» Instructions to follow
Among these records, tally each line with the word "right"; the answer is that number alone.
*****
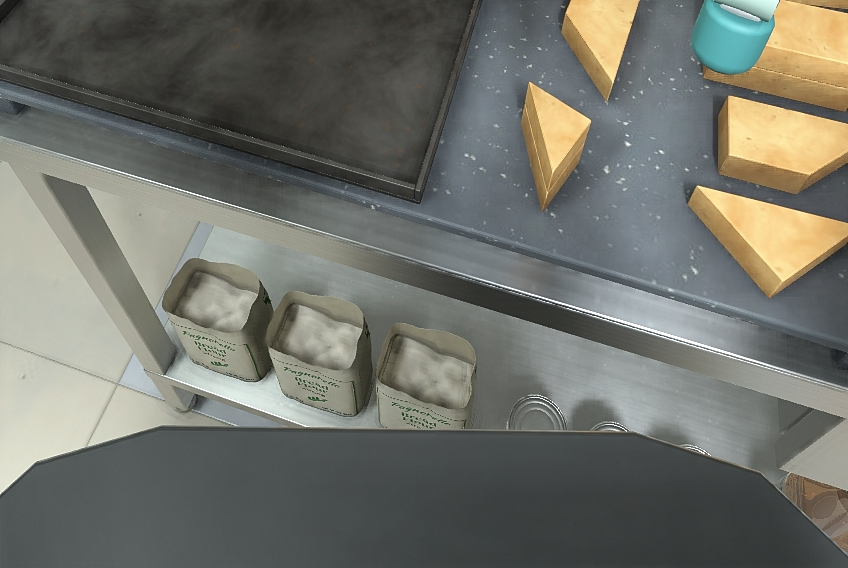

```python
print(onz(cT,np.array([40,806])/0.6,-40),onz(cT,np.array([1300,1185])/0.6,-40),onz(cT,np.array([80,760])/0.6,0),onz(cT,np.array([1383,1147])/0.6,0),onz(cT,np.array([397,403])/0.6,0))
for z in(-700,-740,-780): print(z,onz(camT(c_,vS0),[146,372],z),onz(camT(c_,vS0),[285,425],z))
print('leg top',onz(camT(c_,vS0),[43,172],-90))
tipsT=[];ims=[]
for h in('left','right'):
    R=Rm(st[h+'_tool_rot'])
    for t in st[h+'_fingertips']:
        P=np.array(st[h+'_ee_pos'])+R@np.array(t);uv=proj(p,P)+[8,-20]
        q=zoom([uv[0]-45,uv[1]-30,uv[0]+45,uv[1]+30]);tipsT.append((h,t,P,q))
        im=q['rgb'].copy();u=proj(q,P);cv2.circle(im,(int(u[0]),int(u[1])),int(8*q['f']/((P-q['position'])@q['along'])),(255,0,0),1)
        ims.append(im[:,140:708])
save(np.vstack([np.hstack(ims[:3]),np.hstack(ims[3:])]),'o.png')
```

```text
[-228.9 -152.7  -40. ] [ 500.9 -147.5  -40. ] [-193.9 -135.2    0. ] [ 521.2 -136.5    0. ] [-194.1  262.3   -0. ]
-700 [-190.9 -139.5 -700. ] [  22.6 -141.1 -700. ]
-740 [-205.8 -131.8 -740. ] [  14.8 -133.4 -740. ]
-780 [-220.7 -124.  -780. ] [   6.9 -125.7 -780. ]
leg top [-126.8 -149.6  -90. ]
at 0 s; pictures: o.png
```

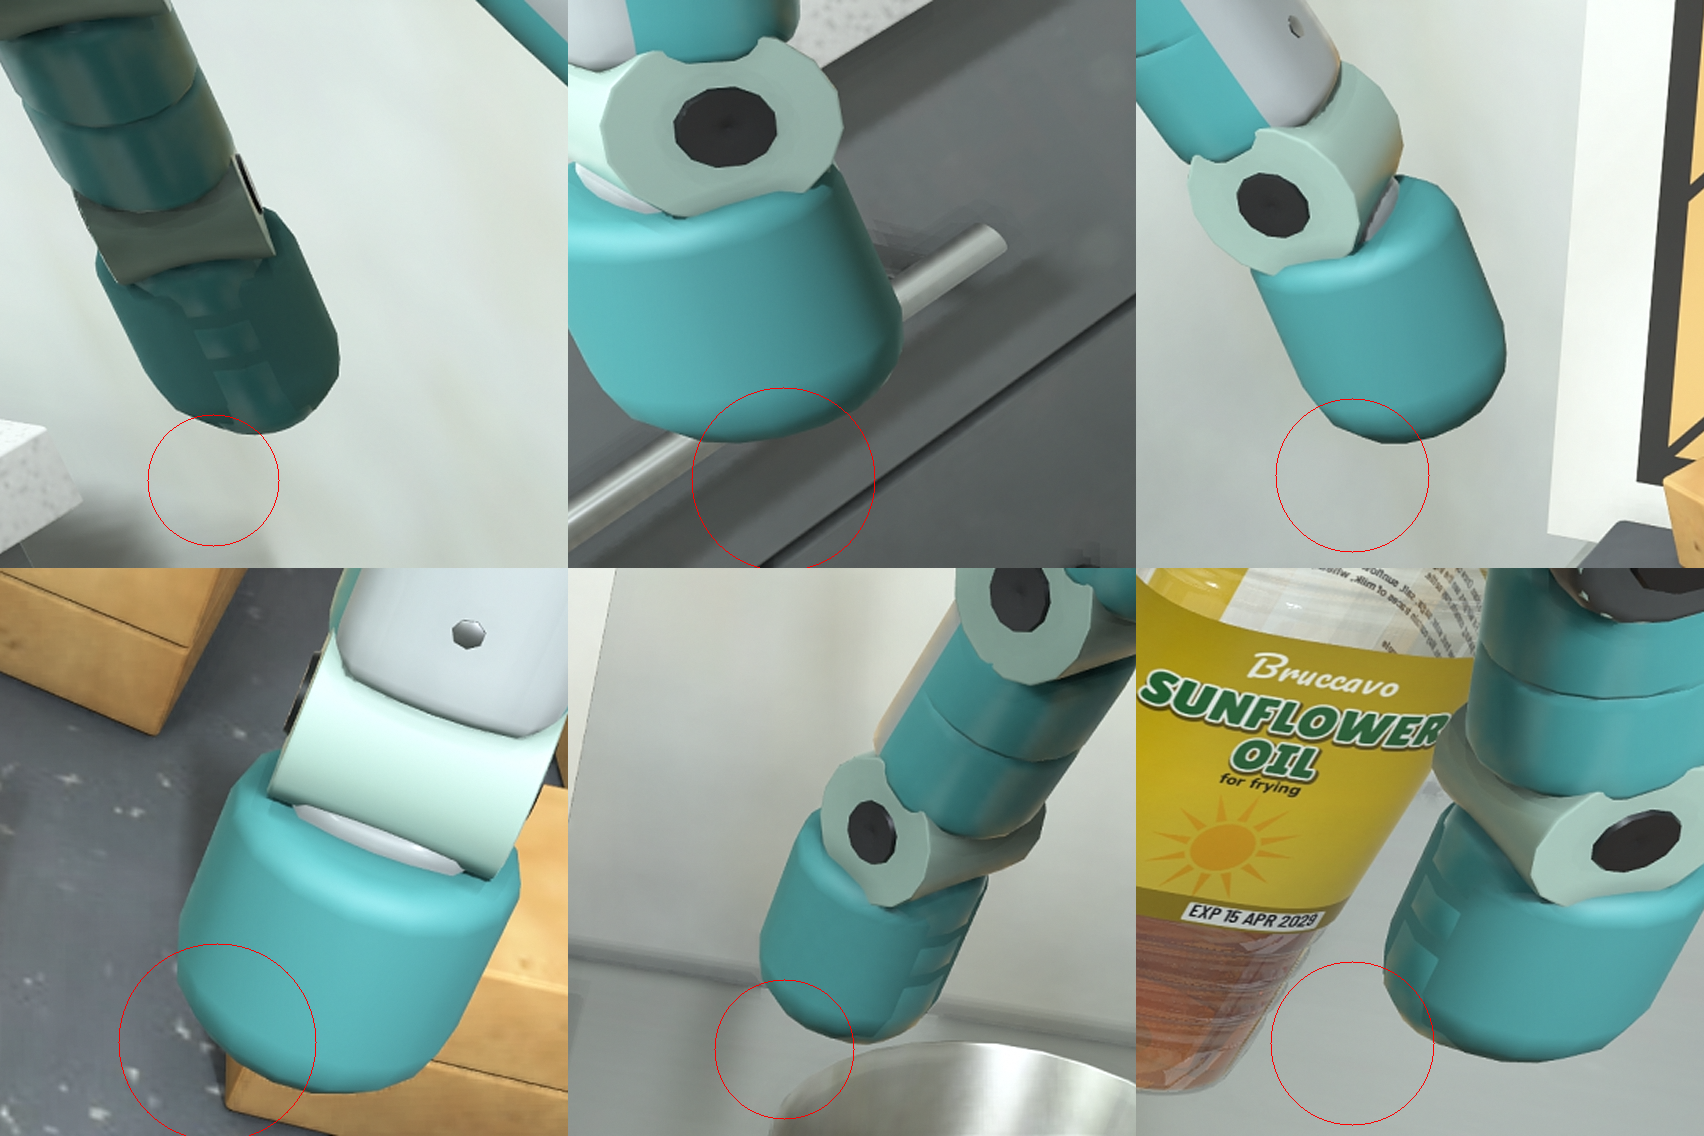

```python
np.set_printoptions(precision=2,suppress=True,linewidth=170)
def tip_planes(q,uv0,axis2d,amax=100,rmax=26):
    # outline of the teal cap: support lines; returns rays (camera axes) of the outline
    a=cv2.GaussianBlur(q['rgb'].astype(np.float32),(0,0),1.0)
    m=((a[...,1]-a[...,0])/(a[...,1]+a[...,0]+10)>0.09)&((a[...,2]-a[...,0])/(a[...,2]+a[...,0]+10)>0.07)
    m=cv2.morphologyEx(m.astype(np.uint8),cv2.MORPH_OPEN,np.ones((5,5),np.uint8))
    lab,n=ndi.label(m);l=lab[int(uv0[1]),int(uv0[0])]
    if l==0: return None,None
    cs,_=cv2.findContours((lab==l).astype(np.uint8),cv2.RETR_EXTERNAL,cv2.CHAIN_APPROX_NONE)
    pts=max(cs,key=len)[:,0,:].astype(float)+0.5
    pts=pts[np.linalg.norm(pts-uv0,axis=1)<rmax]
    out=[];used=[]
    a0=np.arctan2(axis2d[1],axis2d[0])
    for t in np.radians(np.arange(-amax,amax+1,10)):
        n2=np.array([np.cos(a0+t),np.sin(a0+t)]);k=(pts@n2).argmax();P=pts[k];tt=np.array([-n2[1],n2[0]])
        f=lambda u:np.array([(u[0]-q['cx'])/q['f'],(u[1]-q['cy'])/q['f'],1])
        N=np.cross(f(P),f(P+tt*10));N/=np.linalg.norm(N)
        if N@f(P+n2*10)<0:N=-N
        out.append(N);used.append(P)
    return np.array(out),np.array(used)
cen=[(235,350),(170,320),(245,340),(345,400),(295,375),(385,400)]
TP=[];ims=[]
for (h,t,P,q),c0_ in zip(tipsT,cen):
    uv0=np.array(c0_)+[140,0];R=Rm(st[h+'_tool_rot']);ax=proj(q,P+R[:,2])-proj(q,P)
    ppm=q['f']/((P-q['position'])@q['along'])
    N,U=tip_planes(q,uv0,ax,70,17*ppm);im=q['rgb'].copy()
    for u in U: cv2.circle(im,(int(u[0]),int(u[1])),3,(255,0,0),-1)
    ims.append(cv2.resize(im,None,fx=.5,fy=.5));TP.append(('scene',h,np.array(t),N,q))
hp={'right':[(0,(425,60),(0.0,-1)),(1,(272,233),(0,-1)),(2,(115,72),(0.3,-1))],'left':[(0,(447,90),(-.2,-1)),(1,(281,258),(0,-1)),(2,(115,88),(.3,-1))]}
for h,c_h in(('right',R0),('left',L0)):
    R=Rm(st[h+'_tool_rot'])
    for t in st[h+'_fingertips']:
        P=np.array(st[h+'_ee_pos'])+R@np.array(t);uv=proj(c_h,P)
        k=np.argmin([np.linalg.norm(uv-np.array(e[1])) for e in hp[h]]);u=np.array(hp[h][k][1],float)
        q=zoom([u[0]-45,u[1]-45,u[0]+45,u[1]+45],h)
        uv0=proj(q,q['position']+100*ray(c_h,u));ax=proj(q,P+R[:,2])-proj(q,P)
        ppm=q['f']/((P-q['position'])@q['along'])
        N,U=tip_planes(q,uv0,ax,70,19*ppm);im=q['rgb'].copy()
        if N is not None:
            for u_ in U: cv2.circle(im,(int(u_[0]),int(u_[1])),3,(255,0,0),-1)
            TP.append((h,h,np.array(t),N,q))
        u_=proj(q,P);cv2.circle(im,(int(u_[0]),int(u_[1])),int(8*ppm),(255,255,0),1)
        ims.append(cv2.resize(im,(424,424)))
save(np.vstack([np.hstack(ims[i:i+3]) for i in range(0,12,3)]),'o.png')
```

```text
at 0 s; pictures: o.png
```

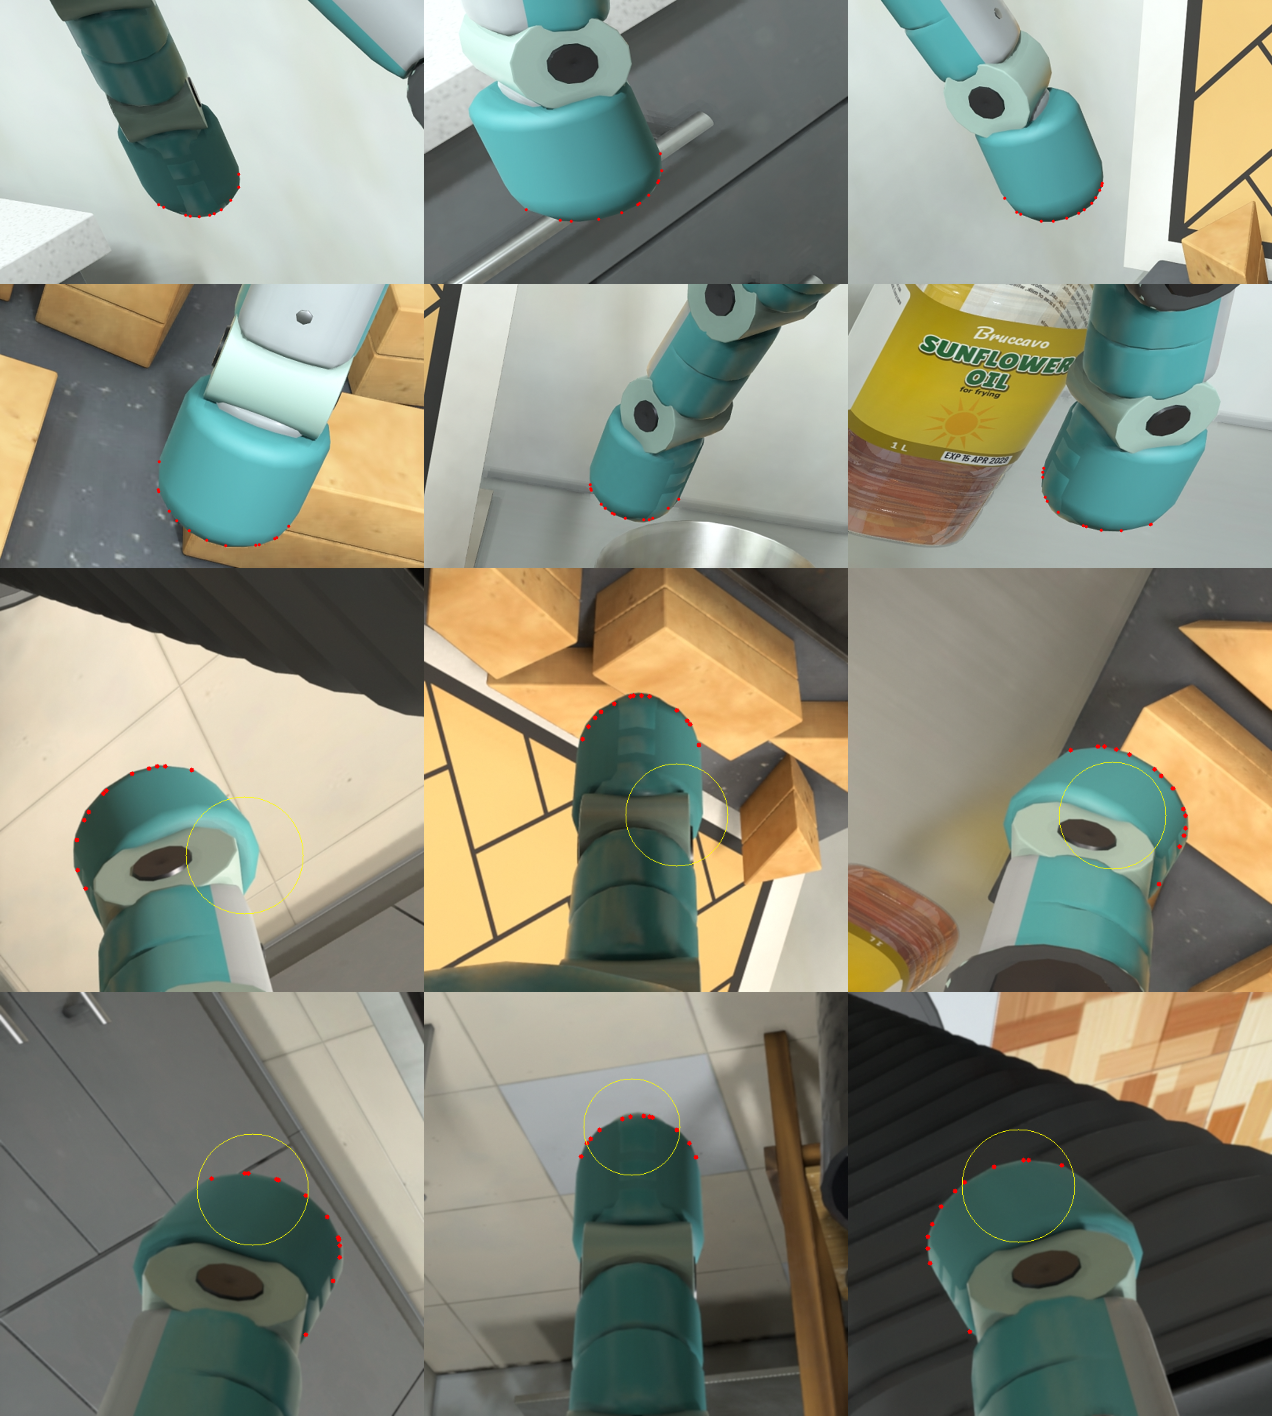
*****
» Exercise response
3